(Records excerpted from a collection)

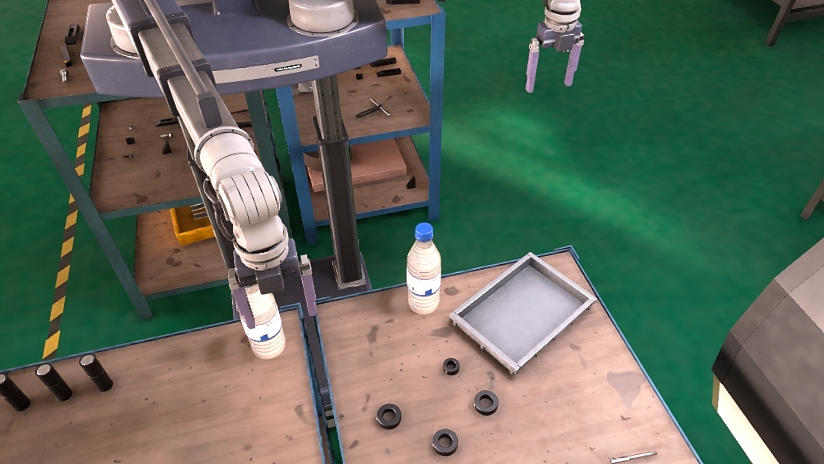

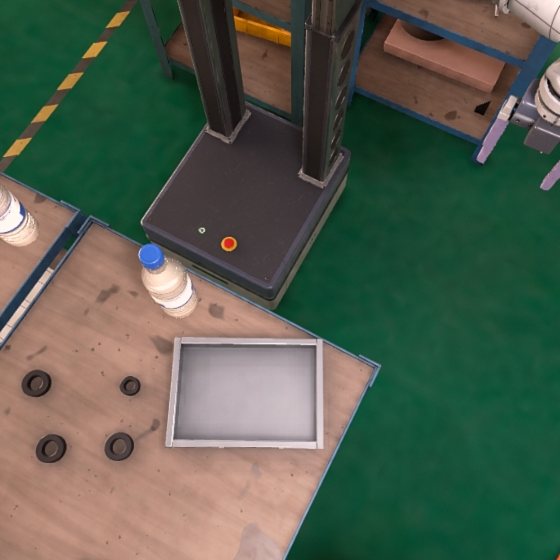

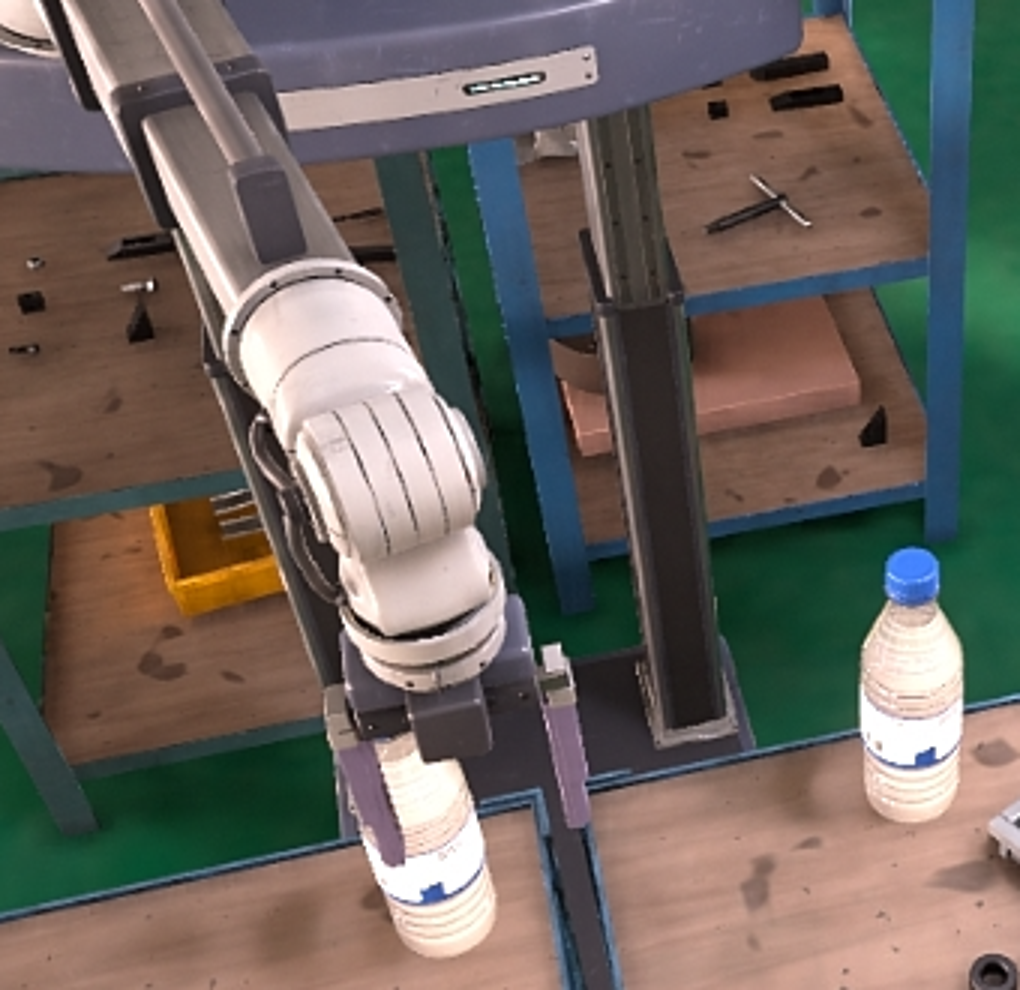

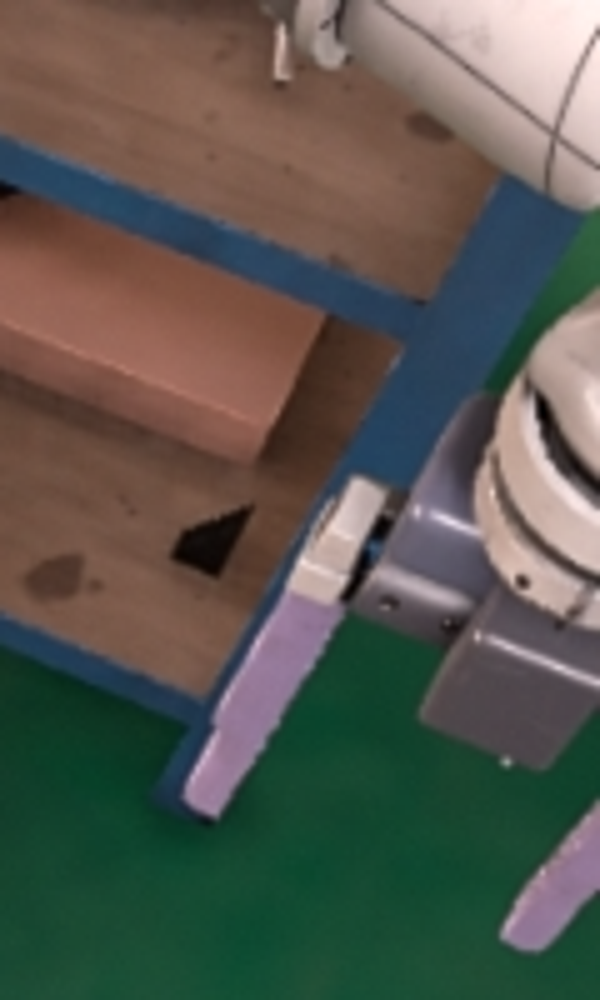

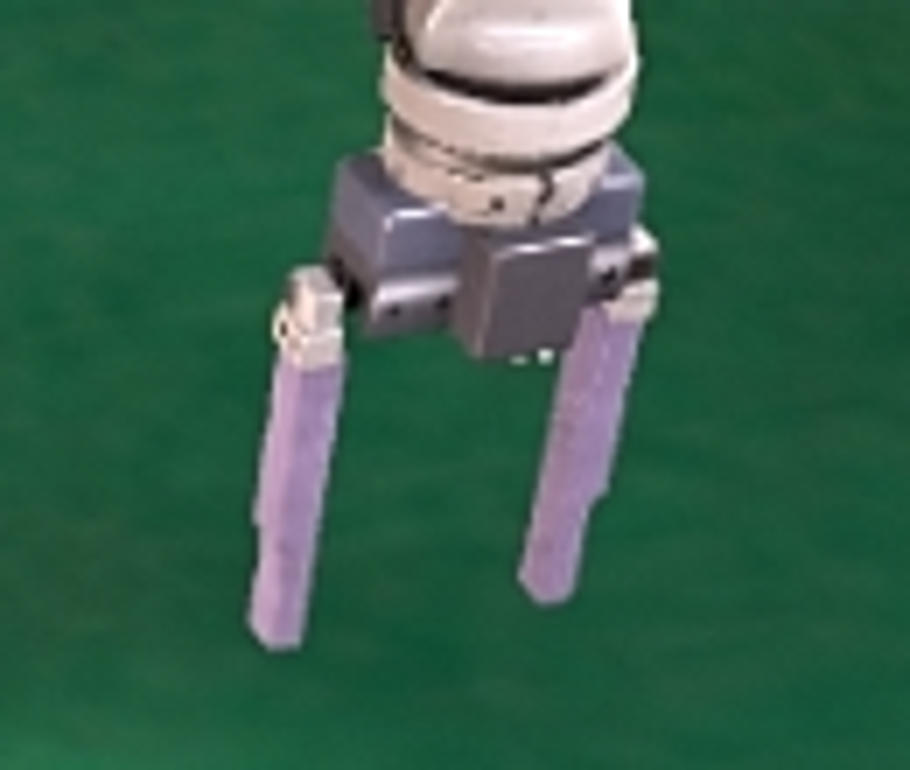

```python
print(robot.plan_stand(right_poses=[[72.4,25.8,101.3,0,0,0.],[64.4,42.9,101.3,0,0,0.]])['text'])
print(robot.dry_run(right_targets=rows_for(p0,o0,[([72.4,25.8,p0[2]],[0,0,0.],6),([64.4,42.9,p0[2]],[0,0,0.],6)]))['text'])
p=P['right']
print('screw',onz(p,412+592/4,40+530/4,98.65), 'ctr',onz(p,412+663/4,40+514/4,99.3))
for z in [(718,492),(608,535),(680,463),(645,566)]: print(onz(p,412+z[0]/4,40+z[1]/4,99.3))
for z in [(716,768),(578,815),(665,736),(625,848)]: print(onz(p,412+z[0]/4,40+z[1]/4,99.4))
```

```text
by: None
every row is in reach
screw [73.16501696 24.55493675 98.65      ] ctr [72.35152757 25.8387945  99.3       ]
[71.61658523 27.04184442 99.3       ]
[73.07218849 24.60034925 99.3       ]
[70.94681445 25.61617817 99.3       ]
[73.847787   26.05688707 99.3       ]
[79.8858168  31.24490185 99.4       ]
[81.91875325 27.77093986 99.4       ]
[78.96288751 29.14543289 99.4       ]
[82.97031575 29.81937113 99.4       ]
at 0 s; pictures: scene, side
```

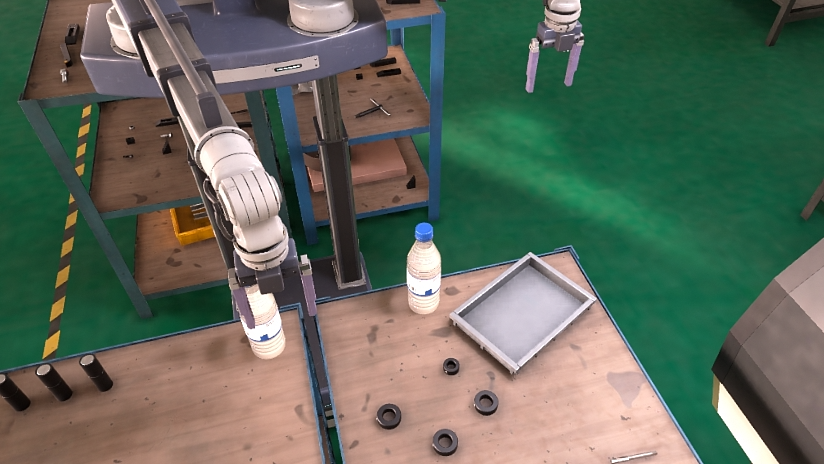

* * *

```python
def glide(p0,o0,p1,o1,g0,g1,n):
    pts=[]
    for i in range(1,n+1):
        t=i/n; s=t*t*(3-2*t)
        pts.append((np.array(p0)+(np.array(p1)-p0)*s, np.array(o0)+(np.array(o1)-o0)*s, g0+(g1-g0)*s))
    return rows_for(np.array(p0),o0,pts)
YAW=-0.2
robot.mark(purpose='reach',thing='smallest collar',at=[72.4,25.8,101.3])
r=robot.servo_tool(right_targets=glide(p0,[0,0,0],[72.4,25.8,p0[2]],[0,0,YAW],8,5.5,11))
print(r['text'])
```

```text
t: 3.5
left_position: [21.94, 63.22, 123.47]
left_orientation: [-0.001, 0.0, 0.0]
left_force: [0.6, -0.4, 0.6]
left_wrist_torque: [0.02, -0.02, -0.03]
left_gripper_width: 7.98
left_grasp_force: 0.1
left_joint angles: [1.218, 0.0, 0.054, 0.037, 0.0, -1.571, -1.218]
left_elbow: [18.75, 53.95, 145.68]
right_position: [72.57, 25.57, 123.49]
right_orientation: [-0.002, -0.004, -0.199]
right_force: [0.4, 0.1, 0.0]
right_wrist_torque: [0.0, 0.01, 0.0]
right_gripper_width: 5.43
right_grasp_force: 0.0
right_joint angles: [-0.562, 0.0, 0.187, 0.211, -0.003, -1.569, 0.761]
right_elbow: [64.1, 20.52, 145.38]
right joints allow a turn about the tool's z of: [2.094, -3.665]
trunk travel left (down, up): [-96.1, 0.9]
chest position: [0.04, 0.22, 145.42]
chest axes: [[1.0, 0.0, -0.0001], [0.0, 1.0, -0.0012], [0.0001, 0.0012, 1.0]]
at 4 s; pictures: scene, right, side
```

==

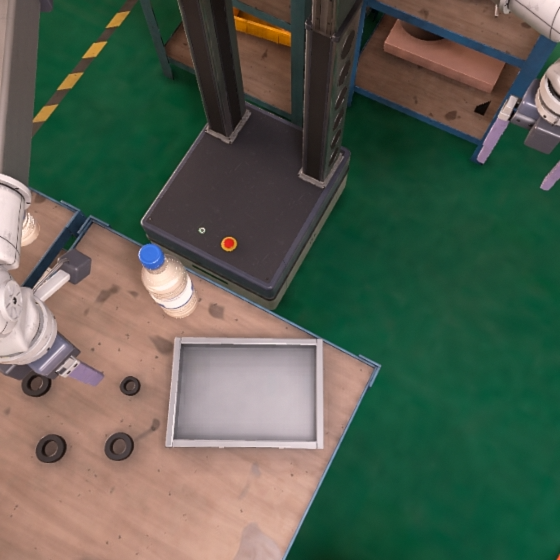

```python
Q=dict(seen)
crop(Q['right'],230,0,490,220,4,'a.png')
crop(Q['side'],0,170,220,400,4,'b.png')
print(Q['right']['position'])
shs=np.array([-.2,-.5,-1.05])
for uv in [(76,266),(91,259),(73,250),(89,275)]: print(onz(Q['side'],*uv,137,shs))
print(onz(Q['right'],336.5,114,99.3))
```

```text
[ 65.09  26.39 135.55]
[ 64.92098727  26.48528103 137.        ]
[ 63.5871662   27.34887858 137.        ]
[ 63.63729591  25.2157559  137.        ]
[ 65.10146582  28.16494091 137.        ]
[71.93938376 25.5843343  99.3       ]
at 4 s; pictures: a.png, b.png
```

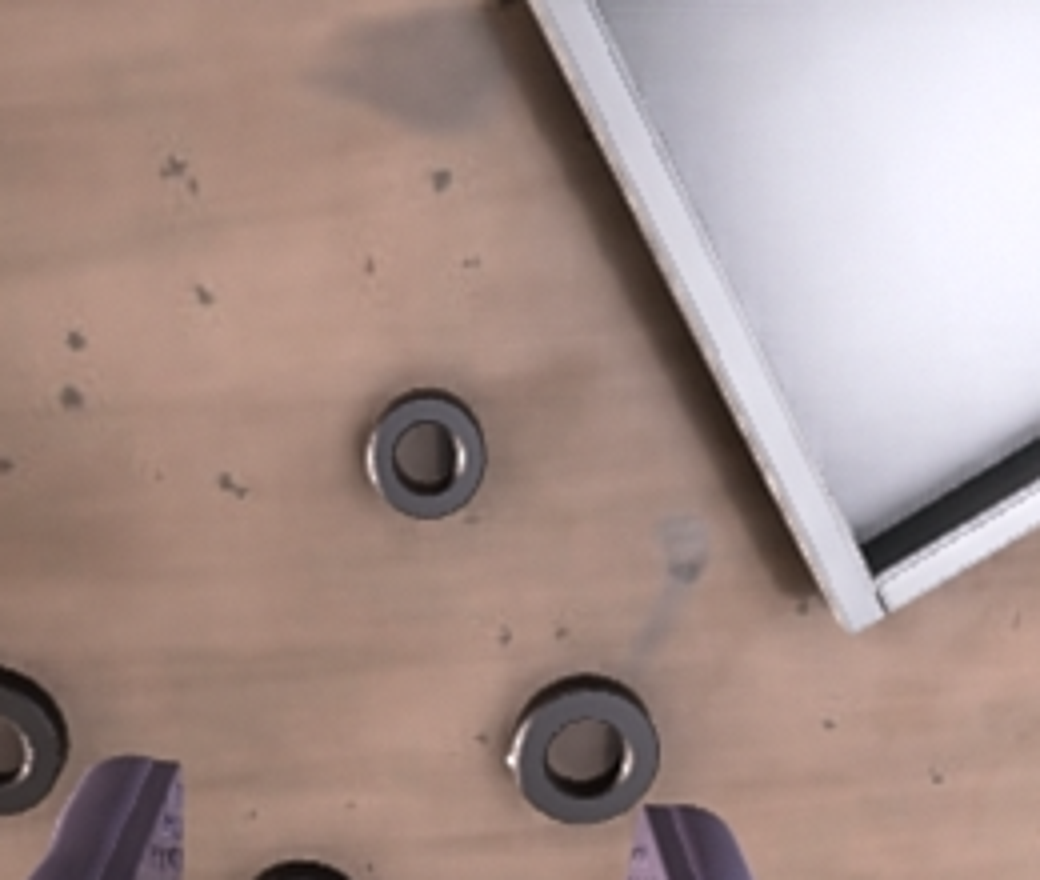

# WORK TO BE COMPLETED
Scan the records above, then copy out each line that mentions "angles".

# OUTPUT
left_joint angles: [1.218, 0.0, 0.054, 0.037, 0.0, -1.571, -1.218]
right_joint angles: [-0.562, 0.0, 0.187, 0.211, -0.003, -1.569, 0.761]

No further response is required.